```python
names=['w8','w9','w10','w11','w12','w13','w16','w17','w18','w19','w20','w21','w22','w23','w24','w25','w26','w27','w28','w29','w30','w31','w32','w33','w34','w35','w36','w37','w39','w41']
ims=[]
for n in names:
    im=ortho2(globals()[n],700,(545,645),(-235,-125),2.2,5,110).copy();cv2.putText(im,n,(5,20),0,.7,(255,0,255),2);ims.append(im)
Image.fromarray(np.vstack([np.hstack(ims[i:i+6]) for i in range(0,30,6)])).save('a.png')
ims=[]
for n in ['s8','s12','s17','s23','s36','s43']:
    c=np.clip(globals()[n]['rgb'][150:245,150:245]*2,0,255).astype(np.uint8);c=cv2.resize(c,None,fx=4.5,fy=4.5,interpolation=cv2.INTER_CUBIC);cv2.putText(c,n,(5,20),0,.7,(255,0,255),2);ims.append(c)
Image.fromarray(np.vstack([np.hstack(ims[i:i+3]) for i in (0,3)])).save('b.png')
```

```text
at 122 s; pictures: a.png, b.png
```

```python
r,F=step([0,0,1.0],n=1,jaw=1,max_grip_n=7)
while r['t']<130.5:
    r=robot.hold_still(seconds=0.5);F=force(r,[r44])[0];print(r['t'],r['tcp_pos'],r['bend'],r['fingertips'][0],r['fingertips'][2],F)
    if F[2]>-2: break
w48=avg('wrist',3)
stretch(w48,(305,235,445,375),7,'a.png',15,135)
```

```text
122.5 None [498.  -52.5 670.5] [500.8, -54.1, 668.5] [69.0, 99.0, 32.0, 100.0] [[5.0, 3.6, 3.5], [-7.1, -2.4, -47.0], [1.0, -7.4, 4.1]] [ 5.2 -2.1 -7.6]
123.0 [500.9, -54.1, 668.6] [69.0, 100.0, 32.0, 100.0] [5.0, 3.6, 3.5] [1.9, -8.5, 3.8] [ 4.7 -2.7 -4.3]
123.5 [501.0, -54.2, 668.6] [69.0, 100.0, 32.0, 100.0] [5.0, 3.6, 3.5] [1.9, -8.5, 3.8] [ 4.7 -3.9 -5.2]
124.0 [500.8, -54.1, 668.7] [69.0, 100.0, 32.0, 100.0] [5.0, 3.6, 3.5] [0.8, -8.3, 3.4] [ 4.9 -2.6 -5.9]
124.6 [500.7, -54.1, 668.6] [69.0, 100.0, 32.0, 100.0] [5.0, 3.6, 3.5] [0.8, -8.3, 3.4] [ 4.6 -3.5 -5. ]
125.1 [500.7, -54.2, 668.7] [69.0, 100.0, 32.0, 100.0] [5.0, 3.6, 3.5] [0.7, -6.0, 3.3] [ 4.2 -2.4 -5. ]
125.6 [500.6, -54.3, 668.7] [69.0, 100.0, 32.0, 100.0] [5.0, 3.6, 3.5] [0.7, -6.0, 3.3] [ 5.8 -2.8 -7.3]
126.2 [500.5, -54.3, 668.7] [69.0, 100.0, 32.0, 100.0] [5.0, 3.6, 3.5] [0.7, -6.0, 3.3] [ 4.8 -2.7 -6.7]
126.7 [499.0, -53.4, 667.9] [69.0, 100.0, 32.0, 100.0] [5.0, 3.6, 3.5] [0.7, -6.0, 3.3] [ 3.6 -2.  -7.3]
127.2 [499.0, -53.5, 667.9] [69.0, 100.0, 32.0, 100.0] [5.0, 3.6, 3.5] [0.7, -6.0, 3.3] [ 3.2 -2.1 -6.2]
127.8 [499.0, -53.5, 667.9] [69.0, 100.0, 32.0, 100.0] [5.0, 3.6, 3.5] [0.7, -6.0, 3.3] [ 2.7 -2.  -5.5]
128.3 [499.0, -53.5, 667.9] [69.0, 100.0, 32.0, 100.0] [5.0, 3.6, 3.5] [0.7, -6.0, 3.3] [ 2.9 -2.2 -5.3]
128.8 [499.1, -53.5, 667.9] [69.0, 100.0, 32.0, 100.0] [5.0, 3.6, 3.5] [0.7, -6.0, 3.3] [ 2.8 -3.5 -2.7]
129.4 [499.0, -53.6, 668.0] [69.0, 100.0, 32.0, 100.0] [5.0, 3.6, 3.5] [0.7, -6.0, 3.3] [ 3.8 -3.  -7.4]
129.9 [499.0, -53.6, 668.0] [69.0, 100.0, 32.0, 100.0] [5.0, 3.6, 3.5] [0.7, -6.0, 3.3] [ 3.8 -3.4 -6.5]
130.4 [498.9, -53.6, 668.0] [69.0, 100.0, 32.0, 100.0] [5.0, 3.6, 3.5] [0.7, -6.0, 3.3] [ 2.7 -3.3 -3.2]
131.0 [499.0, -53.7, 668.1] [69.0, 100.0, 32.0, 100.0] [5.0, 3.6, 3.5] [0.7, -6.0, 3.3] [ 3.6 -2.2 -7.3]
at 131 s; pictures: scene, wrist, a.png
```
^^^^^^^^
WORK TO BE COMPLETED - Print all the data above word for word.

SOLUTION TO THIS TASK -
```python
names=['w8','w9','w10','w11','w12','w13','w16','w17','w18','w19','w20','w21','w22','w23','w24','w25','w26','w27','w28','w29','w30','w31','w32','w33','w34','w35','w36','w37','w39','w41']
ims=[]
for n in names:
    im=ortho2(globals()[n],700,(545,645),(-235,-125),2.2,5,110).copy();cv2.putText(im,n,(5,20),0,.7,(255,0,255),2);ims.append(im)
Image.fromarray(np.vstack([np.hstack(ims[i:i+6]) for i in range(0,30,6)])).save('a.png')
ims=[]
for n in ['s8','s12','s17','s23','s36','s43']:
    c=np.clip(globals()[n]['rgb'][150:245,150:245]*2,0,255).astype(np.uint8);c=cv2.resize(c,None,fx=4.5,fy=4.5,interpolation=cv2.INTER_CUBIC);cv2.putText(c,n,(5,20),0,.7,(255,0,255),2);ims.append(c)
Image.fromarray(np.vstack([np.hstack(ims[i:i+3]) for i in (0,3)])).save('b.png')
```

```text
at 122 s; pictures: a.png, b.png
```

```python
r,F=step([0,0,1.0],n=1,jaw=1,max_grip_n=7)
while r['t']<130.5:
    r=robot.hold_still(seconds=0.5);F=force(r,[r44])[0];print(r['t'],r['tcp_pos'],r['bend'],r['fingertips'][0],r['fingertips'][2],F)
    if F[2]>-2: break
w48=avg('wrist',3)
stretch(w48,(305,235,445,375),7,'a.png',15,135)
```

```text
122.5 None [498.  -52.5 670.5] [500.8, -54.1, 668.5] [69.0, 99.0, 32.0, 100.0] [[5.0, 3.6, 3.5], [-7.1, -2.4, -47.0], [1.0, -7.4, 4.1]] [ 5.2 -2.1 -7.6]
123.0 [500.9, -54.1, 668.6] [69.0, 100.0, 32.0, 100.0] [5.0, 3.6, 3.5] [1.9, -8.5, 3.8] [ 4.7 -2.7 -4.3]
123.5 [501.0, -54.2, 668.6] [69.0, 100.0, 32.0, 100.0] [5.0, 3.6, 3.5] [1.9, -8.5, 3.8] [ 4.7 -3.9 -5.2]
124.0 [500.8, -54.1, 668.7] [69.0, 100.0, 32.0, 100.0] [5.0, 3.6, 3.5] [0.8, -8.3, 3.4] [ 4.9 -2.6 -5.9]
124.6 [500.7, -54.1, 668.6] [69.0, 100.0, 32.0, 100.0] [5.0, 3.6, 3.5] [0.8, -8.3, 3.4] [ 4.6 -3.5 -5. ]
125.1 [500.7, -54.2, 668.7] [69.0, 100.0, 32.0, 100.0] [5.0, 3.6, 3.5] [0.7, -6.0, 3.3] [ 4.2 -2.4 -5. ]
125.6 [500.6, -54.3, 668.7] [69.0, 100.0, 32.0, 100.0] [5.0, 3.6, 3.5] [0.7, -6.0, 3.3] [ 5.8 -2.8 -7.3]
126.2 [500.5, -54.3, 668.7] [69.0, 100.0, 32.0, 100.0] [5.0, 3.6, 3.5] [0.7, -6.0, 3.3] [ 4.8 -2.7 -6.7]
126.7 [499.0, -53.4, 667.9] [69.0, 100.0, 32.0, 100.0] [5.0, 3.6, 3.5] [0.7, -6.0, 3.3] [ 3.6 -2.  -7.3]
127.2 [499.0, -53.5, 667.9] [69.0, 100.0, 32.0, 100.0] [5.0, 3.6, 3.5] [0.7, -6.0, 3.3] [ 3.2 -2.1 -6.2]
127.8 [499.0, -53.5, 667.9] [69.0, 100.0, 32.0, 100.0] [5.0, 3.6, 3.5] [0.7, -6.0, 3.3] [ 2.7 -2.  -5.5]
128.3 [499.0, -53.5, 667.9] [69.0, 100.0, 32.0, 100.0] [5.0, 3.6, 3.5] [0.7, -6.0, 3.3] [ 2.9 -2.2 -5.3]
128.8 [499.1, -53.5, 667.9] [69.0, 100.0, 32.0, 100.0] [5.0, 3.6, 3.5] [0.7, -6.0, 3.3] [ 2.8 -3.5 -2.7]
129.4 [499.0, -53.6, 668.0] [69.0, 100.0, 32.0, 100.0] [5.0, 3.6, 3.5] [0.7, -6.0, 3.3] [ 3.8 -3.  -7.4]
129.9 [499.0, -53.6, 668.0] [69.0, 100.0, 32.0, 100.0] [5.0, 3.6, 3.5] [0.7, -6.0, 3.3] [ 3.8 -3.4 -6.5]
130.4 [498.9, -53.6, 668.0] [69.0, 100.0, 32.0, 100.0] [5.0, 3.6, 3.5] [0.7, -6.0, 3.3] [ 2.7 -3.3 -3.2]
131.0 [499.0, -53.7, 668.1] [69.0, 100.0, 32.0, 100.0] [5.0, 3.6, 3.5] [0.7, -6.0, 3.3] [ 3.6 -2.2 -7.3]
at 131 s; pictures: scene, wrist, a.png
```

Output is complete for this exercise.